||This study investigated the adsorptive and desorption capacity of HgCl2 onto powdered activated carbon derived from carbon black of pyrolyzed waste tires (CPBAC) via thermogravimetric analysis (TGA). |
Due to incomplete classification and recycling of municipal solid wastes (MSW), they still mix with a lot of hazardous materials, which unfortunately can not be removed by incinerators and air pollution control devices(APCDs). Among them, mercury and its pollutants attract more attention by people. Mercury and its pollutants emitted from the incineration of municipal solid wastes could cause severely adverse effects on human health and ecosystem since they exist mainly in vapor phase due to high vapor pressure. If they can not be remove by the air pollution control devices, they will be emitted to the atmosphere and cause serious effects on environmental ecology via various routes.

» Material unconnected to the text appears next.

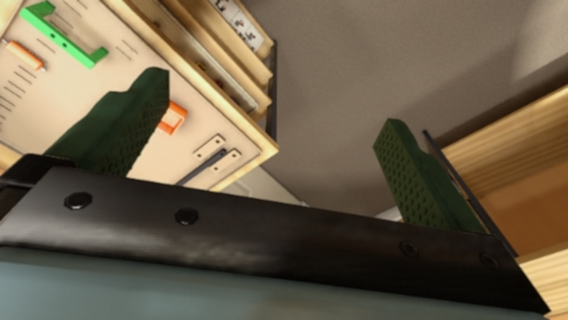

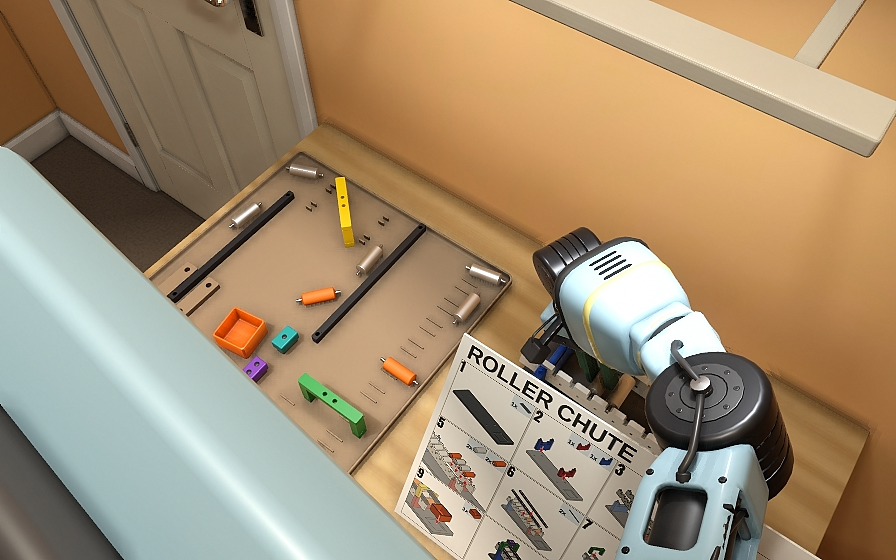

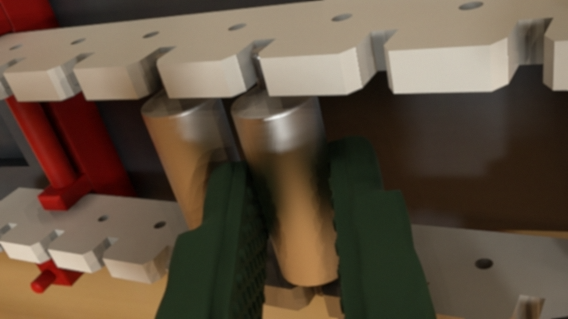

Activated carbon has been widely applied to the treatment of organic compounds and heavy metals in wastewater and waste gas stream. However, the adsorptive capacity of activated carbon decreases with adsorption temperature. The low adsorptive capacity of activated carbon at high temperature (>150 oC) can be overcome by impregnated activated carbons. Previous study reported that sulfur impregnated powdered activated carbons could effectively remove the vapor-phase elemental mercury (Hgo) emitted from MSW incinerators and utility power plants. However, the impregnated typically used is sulfur (S) which is solely applied for the adsorption of elemental mercury (Hgo). Besides, these studies seldom investigate the distribution of impregnated sulfur in the inner pores of activated carbon and its effects on the specific surface area and pore size distribution. Thus, this study was to investigate the fundamental mechanisms for the adsorption/desorption of HgCl2 by/from sulfur impregnated PAC.
Experimental results indicated that the sulfur content of sulfur impregnated CBPAC decreased with increasing impregnation temperatures form 400 to 650 oC; while the surface area of sulfur impregnated CBPAC increased with impregnation temperatures. In this study, TGA was applied to obtain the adsorptive capacity of HgCl2 onto CBPAC with adsorption temperature (150oC) and influent HgCl2 concentration (100~500 μg/m3). Experimental results indicated that the adsorptive capacity of CBPAC increased with the increase of influent HgCl2 concentration and surface area of the activated carbon. This study revealed that the impregnation of sulfur on CBPAC could increase its adsorption capacity at high temperatures.
Desorption experimental parameters included desorption temperature (400, 500, and 600 oC), heating rate (10, 15, and 20 oC /min) and regeneration cycle (1~7 cycles). In probing into the regeneration efficiency of CBPAC, experiments were conducted at the desorption times of 60 and 30 min. The results suggested the regeneration efficiency of carbon under 30 min was generally highter than that under 60 min. Because the desorption time was more longer and the sulfur content was lesser. Therefore, the regeneration times was reduce. Experimental results indicated that the mechanism of HgCl2 desorption from the spent CPBAC was strongly affected by desorption temperature. Both the desorption efficiency and the desorption rate of HgCl2 increased dramatically with desorption temperature. The desorption heat of HgCl2 (823 KJ/mole) was much higher than the vaporization heat of HgCl2 (59.2 KJ/mole), indicating that the adsorption of HgCl2 on sulfur impregnated CBPAC was chemical adsorption. Consequently, raising desorption temperature could enhance the desorption of HgCl2 and shorten the duration for HgCl2 desorption. Moreover, the formation of HgS during the desorption of HgCl2 from activated carbons can be proved by the surface characteristics of sulfur impregnated activated carbons. Results obtained from the regeneration of sulfur impregnated activated carbons indicated that the regeneration cycles decreased as the desorption duration increased. It was attributed to the potential desorption of sulfur from actived carbons, which thus decreased the adsorptive capacity and the regeneration cycles.